Yogurt Chicken Kebabs Recipe
If you’ve never tried yogurt chicken kebabs, you don’t know what you’re missing out on. Be sure to try this recipe, you will be grateful to me.
This is part 2 of a 4-part recipe series with my friends from Yoplait on 4 easy, creative ways to incorporate more yogurt into our diets! For these recipes I’ll be using YQ Plain yogurt – it is ultra filtered milk and packed with protein. A 5 oz serving has 17g protein and 1g sugar.
If you struggle with overcooking your chicken, try using a yogurt-based marinade. Yogurt helps break down the protein in chicken so it is moist and tender and flavorful with every bite. Toss in some spice and/or herbs and you have juicy chicken that is properly seasoned.
The first step is to chop chicken breasts. The next step is making a marinade. Add plain yogurt in a bowl with garlic, cumin, turmeric, smoked paprika, cayenne for some heat, lemon zest, freshly squeezed lemon juice, olive oil, and a pinch of sea salt and pepper. Mix everything together.

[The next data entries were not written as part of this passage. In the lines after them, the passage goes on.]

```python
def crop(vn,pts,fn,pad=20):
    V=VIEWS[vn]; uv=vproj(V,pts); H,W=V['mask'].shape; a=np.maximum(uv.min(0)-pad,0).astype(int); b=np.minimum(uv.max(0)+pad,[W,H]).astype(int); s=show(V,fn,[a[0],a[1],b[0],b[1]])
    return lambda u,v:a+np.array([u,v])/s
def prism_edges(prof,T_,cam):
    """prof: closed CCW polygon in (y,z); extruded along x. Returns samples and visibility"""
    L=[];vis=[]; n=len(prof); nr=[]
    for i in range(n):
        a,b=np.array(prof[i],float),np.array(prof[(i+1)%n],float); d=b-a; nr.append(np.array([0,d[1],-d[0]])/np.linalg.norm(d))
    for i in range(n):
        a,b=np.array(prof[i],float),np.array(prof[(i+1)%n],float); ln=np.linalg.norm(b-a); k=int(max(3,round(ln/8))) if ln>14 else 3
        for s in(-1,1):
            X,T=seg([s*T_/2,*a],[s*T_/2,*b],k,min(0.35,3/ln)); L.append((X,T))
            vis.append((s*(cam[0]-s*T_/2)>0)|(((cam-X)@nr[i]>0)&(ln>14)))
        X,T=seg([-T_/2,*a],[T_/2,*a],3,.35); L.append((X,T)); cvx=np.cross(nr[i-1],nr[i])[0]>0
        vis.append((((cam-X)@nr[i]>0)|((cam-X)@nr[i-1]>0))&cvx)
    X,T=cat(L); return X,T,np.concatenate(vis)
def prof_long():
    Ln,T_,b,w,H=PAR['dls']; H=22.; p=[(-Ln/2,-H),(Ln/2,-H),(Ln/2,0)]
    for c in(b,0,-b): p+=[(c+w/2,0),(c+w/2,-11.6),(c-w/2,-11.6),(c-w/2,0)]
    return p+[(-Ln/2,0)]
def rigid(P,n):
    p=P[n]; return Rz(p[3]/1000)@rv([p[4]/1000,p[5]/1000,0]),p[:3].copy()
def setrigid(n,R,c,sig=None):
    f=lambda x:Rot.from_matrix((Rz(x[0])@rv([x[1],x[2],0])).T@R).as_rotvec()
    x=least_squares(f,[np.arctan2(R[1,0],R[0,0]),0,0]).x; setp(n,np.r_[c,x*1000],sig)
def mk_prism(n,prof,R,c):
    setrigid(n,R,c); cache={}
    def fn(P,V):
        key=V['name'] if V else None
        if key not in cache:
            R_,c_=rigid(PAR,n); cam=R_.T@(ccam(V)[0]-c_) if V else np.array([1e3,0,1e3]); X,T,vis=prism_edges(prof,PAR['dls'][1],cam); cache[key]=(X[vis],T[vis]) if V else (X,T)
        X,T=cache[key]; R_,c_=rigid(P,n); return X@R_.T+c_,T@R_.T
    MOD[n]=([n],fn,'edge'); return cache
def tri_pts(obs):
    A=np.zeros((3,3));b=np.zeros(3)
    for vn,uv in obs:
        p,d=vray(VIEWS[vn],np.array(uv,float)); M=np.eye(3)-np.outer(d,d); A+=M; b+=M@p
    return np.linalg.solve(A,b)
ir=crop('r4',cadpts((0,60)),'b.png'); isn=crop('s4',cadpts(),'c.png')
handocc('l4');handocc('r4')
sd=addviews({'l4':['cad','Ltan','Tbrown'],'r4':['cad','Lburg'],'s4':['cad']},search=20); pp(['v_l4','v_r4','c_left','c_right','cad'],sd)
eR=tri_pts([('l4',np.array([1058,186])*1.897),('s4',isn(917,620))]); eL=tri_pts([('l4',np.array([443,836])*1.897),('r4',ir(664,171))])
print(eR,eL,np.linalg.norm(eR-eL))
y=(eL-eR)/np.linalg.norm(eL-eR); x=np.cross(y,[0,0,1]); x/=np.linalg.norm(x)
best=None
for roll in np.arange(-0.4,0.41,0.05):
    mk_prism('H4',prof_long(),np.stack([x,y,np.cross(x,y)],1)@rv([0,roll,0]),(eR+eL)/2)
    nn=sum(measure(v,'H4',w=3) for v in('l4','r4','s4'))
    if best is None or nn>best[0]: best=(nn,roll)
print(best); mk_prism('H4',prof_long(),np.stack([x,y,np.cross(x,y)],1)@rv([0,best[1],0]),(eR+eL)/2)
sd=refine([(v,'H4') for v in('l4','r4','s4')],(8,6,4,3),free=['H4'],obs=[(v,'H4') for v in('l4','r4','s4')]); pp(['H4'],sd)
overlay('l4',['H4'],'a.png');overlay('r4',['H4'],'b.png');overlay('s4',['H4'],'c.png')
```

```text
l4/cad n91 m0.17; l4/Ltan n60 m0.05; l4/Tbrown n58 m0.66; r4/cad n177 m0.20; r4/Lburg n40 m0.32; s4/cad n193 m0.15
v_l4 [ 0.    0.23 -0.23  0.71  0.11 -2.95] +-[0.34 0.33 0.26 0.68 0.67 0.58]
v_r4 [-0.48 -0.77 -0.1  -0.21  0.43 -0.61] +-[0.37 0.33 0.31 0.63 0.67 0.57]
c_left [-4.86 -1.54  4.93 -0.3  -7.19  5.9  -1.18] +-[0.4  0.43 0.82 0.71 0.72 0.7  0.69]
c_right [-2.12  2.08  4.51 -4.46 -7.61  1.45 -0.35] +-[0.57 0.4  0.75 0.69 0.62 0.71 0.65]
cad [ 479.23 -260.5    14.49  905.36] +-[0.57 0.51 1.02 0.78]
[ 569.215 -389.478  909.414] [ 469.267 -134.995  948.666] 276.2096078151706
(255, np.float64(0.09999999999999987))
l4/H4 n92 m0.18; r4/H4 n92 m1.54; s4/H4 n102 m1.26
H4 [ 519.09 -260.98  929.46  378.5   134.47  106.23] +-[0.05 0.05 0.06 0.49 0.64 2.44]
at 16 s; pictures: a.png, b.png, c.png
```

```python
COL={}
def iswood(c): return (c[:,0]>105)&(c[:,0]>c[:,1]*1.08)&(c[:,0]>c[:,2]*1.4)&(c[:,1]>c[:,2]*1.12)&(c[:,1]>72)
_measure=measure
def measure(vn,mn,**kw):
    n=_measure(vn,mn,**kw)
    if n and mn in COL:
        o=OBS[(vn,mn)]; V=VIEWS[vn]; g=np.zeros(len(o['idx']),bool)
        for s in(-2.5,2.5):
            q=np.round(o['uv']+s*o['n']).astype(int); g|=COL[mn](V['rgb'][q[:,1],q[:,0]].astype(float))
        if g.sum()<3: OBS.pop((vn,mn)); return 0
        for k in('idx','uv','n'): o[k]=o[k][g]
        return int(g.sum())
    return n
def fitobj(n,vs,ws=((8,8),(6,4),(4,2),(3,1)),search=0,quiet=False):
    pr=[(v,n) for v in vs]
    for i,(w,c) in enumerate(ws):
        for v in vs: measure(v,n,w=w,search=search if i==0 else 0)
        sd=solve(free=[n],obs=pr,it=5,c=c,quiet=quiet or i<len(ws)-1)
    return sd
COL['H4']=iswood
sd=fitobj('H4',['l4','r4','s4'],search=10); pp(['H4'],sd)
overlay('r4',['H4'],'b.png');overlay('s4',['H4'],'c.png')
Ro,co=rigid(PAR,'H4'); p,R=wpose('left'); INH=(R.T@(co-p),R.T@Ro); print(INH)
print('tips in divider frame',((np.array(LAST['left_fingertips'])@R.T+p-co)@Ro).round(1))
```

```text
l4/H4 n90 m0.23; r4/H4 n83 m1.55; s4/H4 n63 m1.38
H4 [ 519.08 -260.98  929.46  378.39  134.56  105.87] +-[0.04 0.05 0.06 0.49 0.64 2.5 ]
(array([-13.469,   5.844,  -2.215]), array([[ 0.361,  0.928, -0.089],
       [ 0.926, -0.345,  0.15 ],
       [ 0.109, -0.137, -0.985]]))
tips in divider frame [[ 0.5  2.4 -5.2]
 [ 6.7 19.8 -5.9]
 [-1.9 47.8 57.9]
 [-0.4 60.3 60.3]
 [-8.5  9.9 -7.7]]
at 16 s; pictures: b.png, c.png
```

Add chicken breast pieces to a sealable plastic bag with marinade. Mix everything together, so that every piece of chicken is completely covered with marinade. Marinade the chicken for 2 hours in the fridge. For the best results, refrigerate overnight.
When the chicken is ready, grab a wooden skewer and assemble the kebabs. Place them on a baking rack lined with parchment paper. Bake for about 20 minutes at 420 F.
Yogurt marinated chicken is a really easy recipe. Great thing about it is that you can customize the marinade using your favorite seasonings and spices.
Serve on a plate and garnish with fresh cilantro or chives. Enjoy it with your choice of side such as fragrant jasmine, basmati rice or baked potato. Add steamed or grilled veggies to complete the meal.
Whenever you marinate it in yogurt, it turns out much more moist, tender and delicious.
Yogurt Chicken Kebabs Recipe
Ingredients for 4 hearty kabobs:
- 1 1/4 lb chicken breast, cut into 1-inch chunks
- Marinade
- 3/4 cup plain yogurt (I used YQ plain)
- 2 teaspoons lemon zest
- juice from 1 lemon
- 1 teaspoon smoked paprika
- 1/2 teaspoon cayenne
- 1/2 teaspoon turmeric (optional)
- 2 tablespoons olive oil
- 1 tablespoon minced garlic
- Utensils
- wooden skewers
- 1 teaspoon cumin
- Mix together the ingredients for a marinade in a bowl. Place the chicken breast in a sealable plastic bag then pour in the marinade. Squeeze out all the air from the bag and seal it closed. Mix and mash the bag to completely cover every piece of chicken.
- Marinate in the fridge for at least 1 hour but for best results, marinate overnight.
- After marinating, assemble the kabobs. Set oven to 420F. Evenly divide the kabob pieces into 5 separate wooden skewers. Discard the leftover marinade from the chicken.
- Place the kabobs on a baking rack or baking sheet lined with parchment paper. Bake in the oven for 15 to 18 minutes, until the outside edges are brown and the chicken is cooked through.
- Garnish with fresh cilantro or chives and enjoy with your choice of side for meal prep. I suggest a fragrant jasmine or basmati rice and steamed veggies.